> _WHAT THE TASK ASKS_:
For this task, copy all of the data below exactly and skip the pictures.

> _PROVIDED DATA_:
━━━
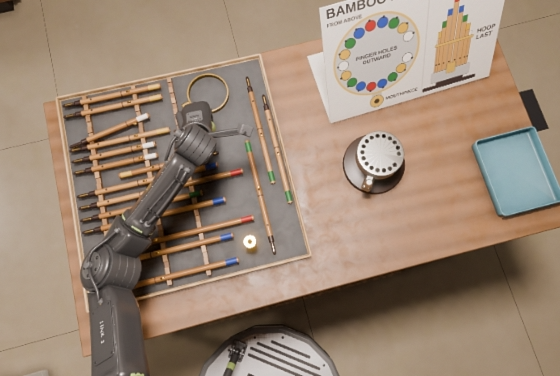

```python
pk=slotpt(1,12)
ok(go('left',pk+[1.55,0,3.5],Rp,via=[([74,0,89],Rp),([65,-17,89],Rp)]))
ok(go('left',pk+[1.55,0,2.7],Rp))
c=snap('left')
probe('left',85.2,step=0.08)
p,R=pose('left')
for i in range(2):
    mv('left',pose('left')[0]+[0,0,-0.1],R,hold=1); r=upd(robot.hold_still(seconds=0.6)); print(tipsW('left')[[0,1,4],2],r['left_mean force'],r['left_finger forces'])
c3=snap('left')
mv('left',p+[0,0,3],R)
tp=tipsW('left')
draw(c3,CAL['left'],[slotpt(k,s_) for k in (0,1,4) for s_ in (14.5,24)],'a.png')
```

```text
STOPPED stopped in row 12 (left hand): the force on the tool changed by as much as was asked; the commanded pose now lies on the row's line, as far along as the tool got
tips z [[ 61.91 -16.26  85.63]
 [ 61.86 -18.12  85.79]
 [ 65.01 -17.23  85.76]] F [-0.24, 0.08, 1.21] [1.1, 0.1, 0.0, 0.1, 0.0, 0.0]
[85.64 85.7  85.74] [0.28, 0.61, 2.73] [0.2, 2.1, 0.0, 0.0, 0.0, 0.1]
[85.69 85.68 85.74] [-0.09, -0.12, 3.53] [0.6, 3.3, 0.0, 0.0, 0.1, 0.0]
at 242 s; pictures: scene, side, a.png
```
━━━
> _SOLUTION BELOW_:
```python
pk=slotpt(1,12)
ok(go('left',pk+[1.55,0,3.5],Rp,via=[([74,0,89],Rp),([65,-17,89],Rp)]))
ok(go('left',pk+[1.55,0,2.7],Rp))
c=snap('left')
probe('left',85.2,step=0.08)
p,R=pose('left')
for i in range(2):
    mv('left',pose('left')[0]+[0,0,-0.1],R,hold=1); r=upd(robot.hold_still(seconds=0.6)); print(tipsW('left')[[0,1,4],2],r['left_mean force'],r['left_finger forces'])
c3=snap('left')
mv('left',p+[0,0,3],R)
tp=tipsW('left')
draw(c3,CAL['left'],[slotpt(k,s_) for k in (0,1,4) for s_ in (14.5,24)],'a.png')
```

```text
STOPPED stopped in row 12 (left hand): the force on the tool changed by as much as was asked; the commanded pose now lies on the row's line, as far along as the tool got
tips z [[ 61.91 -16.26  85.63]
 [ 61.86 -18.12  85.79]
 [ 65.01 -17.23  85.76]] F [-0.24, 0.08, 1.21] [1.1, 0.1, 0.0, 0.1, 0.0, 0.0]
[85.64 85.7  85.74] [0.28, 0.61, 2.73] [0.2, 2.1, 0.0, 0.0, 0.0, 0.1]
[85.69 85.68 85.74] [-0.09, -0.12, 3.53] [0.6, 3.3, 0.0, 0.0, 0.1, 0.0]
at 242 s; pictures: scene, side, a.png
```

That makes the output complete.